To keep investment in the platform strong, they stand to benefit from stabilizing and recovering from some of their NIH brain damage.

Will the fixation on collecting their cut come to an end? Time will tell.


I'm sorry but mobile gaming is a whole different "gaming" world. It's often not the same playerbase.


I'm assuming they are not trying to appeal to your parents playing bejeweled when showcasing Resident Evil 8.

Will it work? No clue. Historically premium games had absurd piracy rates which is why most premium games pulled out and why F2P games with servers holding to value rose. But IOS always had lower piracy rates than android, so Apple has a better foothold for trying to re-appeal to console games studio than Google.


Apple's "gaming" strategy is a lot of microtransaction riddled games while they get 30% cut.

Everything that doesn't follow that pattern gets the boot.
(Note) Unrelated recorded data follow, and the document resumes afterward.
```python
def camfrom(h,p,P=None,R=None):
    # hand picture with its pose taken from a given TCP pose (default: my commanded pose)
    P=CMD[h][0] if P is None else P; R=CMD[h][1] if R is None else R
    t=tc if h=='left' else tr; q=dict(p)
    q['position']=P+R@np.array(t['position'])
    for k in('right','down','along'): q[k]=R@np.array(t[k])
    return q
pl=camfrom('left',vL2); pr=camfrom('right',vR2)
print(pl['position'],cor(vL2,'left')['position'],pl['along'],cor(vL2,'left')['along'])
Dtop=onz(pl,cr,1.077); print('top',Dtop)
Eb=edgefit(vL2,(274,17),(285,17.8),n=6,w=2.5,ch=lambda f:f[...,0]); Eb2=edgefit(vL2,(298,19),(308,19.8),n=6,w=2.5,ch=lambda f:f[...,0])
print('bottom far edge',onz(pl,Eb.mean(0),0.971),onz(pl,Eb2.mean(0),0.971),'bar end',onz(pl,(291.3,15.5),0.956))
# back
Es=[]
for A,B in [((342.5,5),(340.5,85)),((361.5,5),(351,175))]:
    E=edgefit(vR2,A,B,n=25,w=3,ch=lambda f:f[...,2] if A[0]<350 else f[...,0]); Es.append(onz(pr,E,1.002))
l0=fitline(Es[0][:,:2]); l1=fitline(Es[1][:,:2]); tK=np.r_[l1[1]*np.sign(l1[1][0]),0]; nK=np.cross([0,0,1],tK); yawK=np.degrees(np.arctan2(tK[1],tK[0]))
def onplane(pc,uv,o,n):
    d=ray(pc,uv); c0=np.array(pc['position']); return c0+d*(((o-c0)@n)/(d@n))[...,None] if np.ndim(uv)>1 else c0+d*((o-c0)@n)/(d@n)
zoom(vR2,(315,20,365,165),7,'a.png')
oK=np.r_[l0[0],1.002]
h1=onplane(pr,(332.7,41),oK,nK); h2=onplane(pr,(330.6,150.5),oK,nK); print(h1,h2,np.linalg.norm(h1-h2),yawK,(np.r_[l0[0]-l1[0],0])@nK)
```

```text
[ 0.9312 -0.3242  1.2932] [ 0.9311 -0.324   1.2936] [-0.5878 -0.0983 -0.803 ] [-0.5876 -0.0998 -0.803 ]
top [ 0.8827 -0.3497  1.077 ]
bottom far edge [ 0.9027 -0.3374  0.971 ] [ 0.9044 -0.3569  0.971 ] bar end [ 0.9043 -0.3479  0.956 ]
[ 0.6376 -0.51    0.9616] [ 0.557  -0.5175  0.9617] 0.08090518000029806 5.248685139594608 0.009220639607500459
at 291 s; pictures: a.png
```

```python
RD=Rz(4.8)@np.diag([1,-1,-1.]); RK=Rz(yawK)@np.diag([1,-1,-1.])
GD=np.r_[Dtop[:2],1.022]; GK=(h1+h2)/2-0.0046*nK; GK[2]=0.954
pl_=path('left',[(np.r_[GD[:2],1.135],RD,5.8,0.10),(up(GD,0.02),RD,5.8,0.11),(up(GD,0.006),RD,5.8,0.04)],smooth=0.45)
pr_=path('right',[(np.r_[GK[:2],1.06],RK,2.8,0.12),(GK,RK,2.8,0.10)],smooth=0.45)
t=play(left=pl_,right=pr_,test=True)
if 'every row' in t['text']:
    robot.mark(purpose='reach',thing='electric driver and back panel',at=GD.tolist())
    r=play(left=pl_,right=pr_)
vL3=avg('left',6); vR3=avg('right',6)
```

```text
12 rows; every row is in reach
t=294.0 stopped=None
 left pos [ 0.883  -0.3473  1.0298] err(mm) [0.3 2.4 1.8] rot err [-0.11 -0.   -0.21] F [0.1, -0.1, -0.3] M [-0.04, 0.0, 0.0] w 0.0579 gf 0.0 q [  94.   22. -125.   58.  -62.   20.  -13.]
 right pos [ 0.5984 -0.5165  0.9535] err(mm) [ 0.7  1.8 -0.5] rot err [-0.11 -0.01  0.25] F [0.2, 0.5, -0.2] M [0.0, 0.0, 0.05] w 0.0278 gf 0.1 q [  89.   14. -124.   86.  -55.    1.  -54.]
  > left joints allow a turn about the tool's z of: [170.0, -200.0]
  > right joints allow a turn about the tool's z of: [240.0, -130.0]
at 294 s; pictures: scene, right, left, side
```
iPhone? Who tf cares for iPhone gaming? Are you gonna play CS2 on an iPhone? And it's the same Apple that was barely mantaining OpenGL (an outdated version) and REFUSED to support Vulkan for their Metal Graphics API. If I remember correctly Valve helped or asked the creator of MoltenVK to open-source the project, so they could work on it as well. Yes, Apple didn't care about PC gaming AT ALL. Now they release a modified version of Wine and hope that everyone starts using it.


Apple cares games, in a Silicon Valley way, like Google. I feel they don't love games but accidentally become a big player.


more direct link to actual gameplay instead of a single screenshot on cnet: https://youtu.be/7LHJPSVR4Ek?t=135


> Is this the same Apple whose new iPhone SOC has hardware ray tracing?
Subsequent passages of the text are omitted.